Ross C. McPhedran

Multipole method for microstructured optical fibers. I. Formulation

We describe a multipole method for calculating the modes of microstructured optical fibers. The method uses a multipole expansion centered on each hole to enforce boundary conditions accurately and matches expansions with different origins by use of addition theorems. We also validate the method and give representative results.

Microstructured polymer optical fibre

The first microstructured polymer optical fibre is described. Both experimental and theoretical evidence is presented to establish that the fibre is effectively single moded at optical wavelengths.

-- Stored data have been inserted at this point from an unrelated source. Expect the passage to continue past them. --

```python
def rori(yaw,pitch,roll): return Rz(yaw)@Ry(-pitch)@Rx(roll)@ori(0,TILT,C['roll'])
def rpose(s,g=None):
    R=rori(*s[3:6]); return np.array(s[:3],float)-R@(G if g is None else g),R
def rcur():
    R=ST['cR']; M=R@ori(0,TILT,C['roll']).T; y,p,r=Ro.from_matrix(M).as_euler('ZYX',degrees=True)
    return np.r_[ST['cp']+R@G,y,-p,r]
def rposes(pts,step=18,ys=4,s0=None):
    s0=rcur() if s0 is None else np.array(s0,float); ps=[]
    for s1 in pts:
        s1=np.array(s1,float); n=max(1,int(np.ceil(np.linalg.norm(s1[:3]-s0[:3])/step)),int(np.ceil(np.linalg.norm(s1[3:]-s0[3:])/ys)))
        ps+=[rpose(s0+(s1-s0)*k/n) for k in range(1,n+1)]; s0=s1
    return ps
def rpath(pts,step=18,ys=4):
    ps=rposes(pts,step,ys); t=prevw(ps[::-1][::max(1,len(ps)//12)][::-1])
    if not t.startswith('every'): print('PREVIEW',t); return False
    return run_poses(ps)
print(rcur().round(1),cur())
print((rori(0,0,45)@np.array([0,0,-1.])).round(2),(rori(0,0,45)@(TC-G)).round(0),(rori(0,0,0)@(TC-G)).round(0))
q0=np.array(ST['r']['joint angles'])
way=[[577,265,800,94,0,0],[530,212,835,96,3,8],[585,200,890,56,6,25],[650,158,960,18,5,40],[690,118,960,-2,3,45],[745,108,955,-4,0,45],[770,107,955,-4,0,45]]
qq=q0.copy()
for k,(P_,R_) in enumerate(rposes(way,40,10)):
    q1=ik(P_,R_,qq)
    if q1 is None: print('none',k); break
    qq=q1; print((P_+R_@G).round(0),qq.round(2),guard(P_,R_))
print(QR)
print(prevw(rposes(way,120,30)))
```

Polymer-based microstructured optical fibres offer key advantages over both conventional polymer optical fibres and glass microstructured fibres. The low-cost manufacturability and the chemical flexibility of the polymers provide great potential for applications in data communication networks and for the development of a range of new polymer-based fibre-optic components.

The Dielectric Lamellar Diffraction Grating

A rigorous modal theory describing the diffraction properties of a dielectric lamellar grating is presented. The numerical implementation is shown to be suited to modelling the behaviour of high refractive index gratings. This suggests that an approach of this type may be successfully applied to the problem of lossy metallic lamellar gratings.

Confinement losses in microstructured optical fibers

We describe a multipole formulation that can be used for high-accuracy calculations of the full complex propagation constant of a microstructured optical fiber with a finite number of holes. We show how the imaginary part of the microstructure, which describes confinement losses not associated with absorption, varies with hole size, the number of rings of holes, and wavelength, and give the minimum number of rings of holes required for a specific loss for given parameters.

Symmetry and degeneracy in microstructured optical fibers

The symmetry of an optical waveguide determines its modal degeneracies. A fiber with rotational symmetry of order higher than 2 has modes that either are nondegenerate and support the complete fiber symmetry or are twofold degenerate pairs of lower symmetry. The latter case applies to the fundamental modes of perfect microstructured optical fibers, guaranteeing that such fibers are not birefringent. We explore two numerical methods and demonstrate their agreement with these symmetry constraints.

Aphrodite's iridescence

The most intense colours displayed in nature result from either multilayer reflectors or linear diffraction gratings1,2,3. Here we investigate the spectacular iridescence of a spine (notoseta) from the sea mouse Aphrodita sp. (Polychaeta: Aphroditidae). The spine normally appears to be deep red in colour, but when light is incident perpendicular to the axis of the spine, different colours are seen as stripes running parallel to the axis of the spine; over a range of smaller incident angles, the complete visible spectrum is reflected with a reflectivity of 100% to the human eye. The simple structure responsible for this effect is a remarkable example of photonic engineering by a living organism.

The conductivity of lattices of spheres II. The body centred and face centred cubic lattices

The conductivities of body-centred (b. c. c.) and face-centred (f. c. c.) cubic lattices of spheres of a conducting material in a conducting matrix are calculated by using a method originally devised by Lord Rayleigh. Measurements of the conductivity of the b. c. c. lattice of perfectly conducting spheres are presented. Good agreement between theory and experiment is obtained. Our results are shown to be in agreement with asymptotic equations derived by other authors. A formula is given for the case of a disordered array.

The Finitely Conducting Lamellar Diffraction Grating

A rigorous modal theory describing the diffraction properties of a finitely conducting lamellar grating is presented. The method used is the generalization to lossy structures of an earlier formalism for the dielectric lamellar grating. Sample results of the method are given, demonstrating its accuracy and its ability to deal with problems intractable by the widely used integral-equation formalisms of diffraction grating theory.

Modal cutoff in microstructured optical fibers

We analyze the nature of modal cutoff in microstructured optical fibers of finite cross section. In doing so, we reconcile the striking endlessly single-mode behavior with the fact that in such fibers all propagation constants are complex. We show that the second mode undergoes a strong change of behavior that is reflected in the losses, effective area, and multipolar structure. We establish the parameter subspace in which the fibers are single mode and an accurate value for the limit of the endlessly single-mode regime.

Quasistatic cloaking of two-dimensional polarizable discrete systems by anomalous resonance

Discrete systems of infinitely long polarizable line dipoles are considered in the quasistatic limit, interacting with a two-dimensional cloaking system consisting of a hollow plasmonic cylindrical shell. A numerical procedure is described for accurately calculating electromagnetic fields arising in the quasistatic limit, for the case when the relative permittivity of the cloaking shell has a very small imaginary part. Animations are given which illustrate cloaking of discrete systems, both for the case of induced dipoles and induced quadrupoles on the interacting particles. The simulations clarify the physical mechanism for the cloaking.